The truth is that Israel’s continuation of the war in Gaza is a war born out of Hamas’ terrorist attack on October 7. Also, it’s a very long war now. And it cost too many lives – combined with underlying anti-Semitism to make it unsafe for Israeli football fans to travel abroad and cheer for their teams.

This is terrible, terrifying and shocking.

However, the fact that these attacks stemmed from anti-Zionism does not eliminate their open anti-Semitism. While I am generally a defender of the mainstream media’s coverage of the Israeli-Palestinian conflict against accusations of bias on either side, I was dismayed by many of the headlines about Amsterdam on Friday morning. Associated Press, Reuters, New York TimesCNN, NPR and others used this method passive voice – “Israelis attacked” – and quotes from officials He described the attacks as antisemitic instead of doing it themselves.

The violence in Amsterdam once again debunks the left’s reductionist view that the world is divided into oppressors and oppressed, and that Israel and the Jews are oppressors.

Although some Israeli football fans are cruel, they are not cruel. chanting racist slogans And Damaging Palestinian flags. Every civilian who is chased and beaten by rebel gangs because of their identity is among the oppressed.

“People were now saying the crowd was noisy, the Israelis were saying, ‘Let’s kill the Arabs,'” Lipstadt said. “I don’t care what they say, that doesn’t give you the right to kick someone when they’re down and make people say ‘I’m not a Jew’ so you can escape to safety.”

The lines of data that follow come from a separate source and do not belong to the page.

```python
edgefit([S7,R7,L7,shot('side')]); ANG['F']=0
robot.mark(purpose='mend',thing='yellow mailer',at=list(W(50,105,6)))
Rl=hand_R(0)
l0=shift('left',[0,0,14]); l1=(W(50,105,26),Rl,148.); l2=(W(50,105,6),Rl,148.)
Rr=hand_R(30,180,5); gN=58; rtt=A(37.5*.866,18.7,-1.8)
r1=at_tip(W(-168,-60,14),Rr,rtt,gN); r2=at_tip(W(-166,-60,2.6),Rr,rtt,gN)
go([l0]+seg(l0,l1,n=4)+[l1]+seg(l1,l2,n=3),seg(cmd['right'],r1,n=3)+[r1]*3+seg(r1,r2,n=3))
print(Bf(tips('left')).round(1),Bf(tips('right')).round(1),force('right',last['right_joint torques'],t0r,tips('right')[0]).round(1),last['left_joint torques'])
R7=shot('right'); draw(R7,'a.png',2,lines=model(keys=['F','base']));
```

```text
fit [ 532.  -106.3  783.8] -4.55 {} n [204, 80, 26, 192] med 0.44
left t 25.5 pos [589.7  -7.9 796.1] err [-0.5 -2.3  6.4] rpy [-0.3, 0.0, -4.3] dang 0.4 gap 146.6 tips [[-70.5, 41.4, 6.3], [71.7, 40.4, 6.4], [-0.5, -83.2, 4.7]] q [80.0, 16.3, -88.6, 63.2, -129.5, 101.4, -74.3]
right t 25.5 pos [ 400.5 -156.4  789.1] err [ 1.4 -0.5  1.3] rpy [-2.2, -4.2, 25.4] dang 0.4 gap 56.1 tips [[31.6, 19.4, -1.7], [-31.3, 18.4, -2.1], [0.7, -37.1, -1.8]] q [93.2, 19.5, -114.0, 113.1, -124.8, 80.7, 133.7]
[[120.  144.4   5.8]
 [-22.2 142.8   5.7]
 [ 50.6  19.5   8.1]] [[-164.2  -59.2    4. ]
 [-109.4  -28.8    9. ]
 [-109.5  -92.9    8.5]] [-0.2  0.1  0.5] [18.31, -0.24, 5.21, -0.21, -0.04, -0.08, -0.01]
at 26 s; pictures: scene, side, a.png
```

Both he and Foxman said Thursday’s violence was not an anomaly. Actually, in the report In the year or so following October 7, the ADL put the rise in global antisemitism at the top of its list of disturbing trends, noting major jumps in events in Europe, Australia and South Africa. The report stated that in the month after the Hamas attack in the Netherlands, there were eight times more anti-Semitic incidents than in the average month of the previous three years.

Foxman spent Thursday night and much of Friday watching Israeli television and was startled to hear officials advising Israelis abroad to remove any clothing or symbols that would identify them as Israelis or Jews. Your own childhood during the Holocaust. Chabad in Amsterdam organizing trips He went to the airport following rumors that local taxi drivers were linked to hooliganism.

“I think Europe judenreinFoxman told me ominously, using the German term – Nazi – from the Final Solution, meaning the cleansing of the Jews. “20,000 Israelis live in Amsterdam. There is an Israeli restaurant. Will he survive?”

Foxman was still texting with her grandson, a Northwestern University student studying abroad in Madrid this fall. He had traveled to Amsterdam for the weekend, partly to attend a Maccabi football match, but the tickets he bought online turned out to be fake.

Foxman told me that on Friday, his grandson and the friend he was visiting in Amsterdam had planned to have lunch at an Israeli restaurant but canceled it. He arranged for them to have Shabbat dinner at the home of a local Jewish family. In the end, they also botched the Anne Frank House; The young woman’s mother, Foxman’s daughter, was very afraid of what might happen.

Foxman’s daughter texted her grandson, “I promise you we will visit together in the future.”

I hope they do, and that they can do it safely and without fear.

I hope you appreciated this article. Before I go, I ask you to support the Forward’s award-winning, nonprofit journalism at this critical time.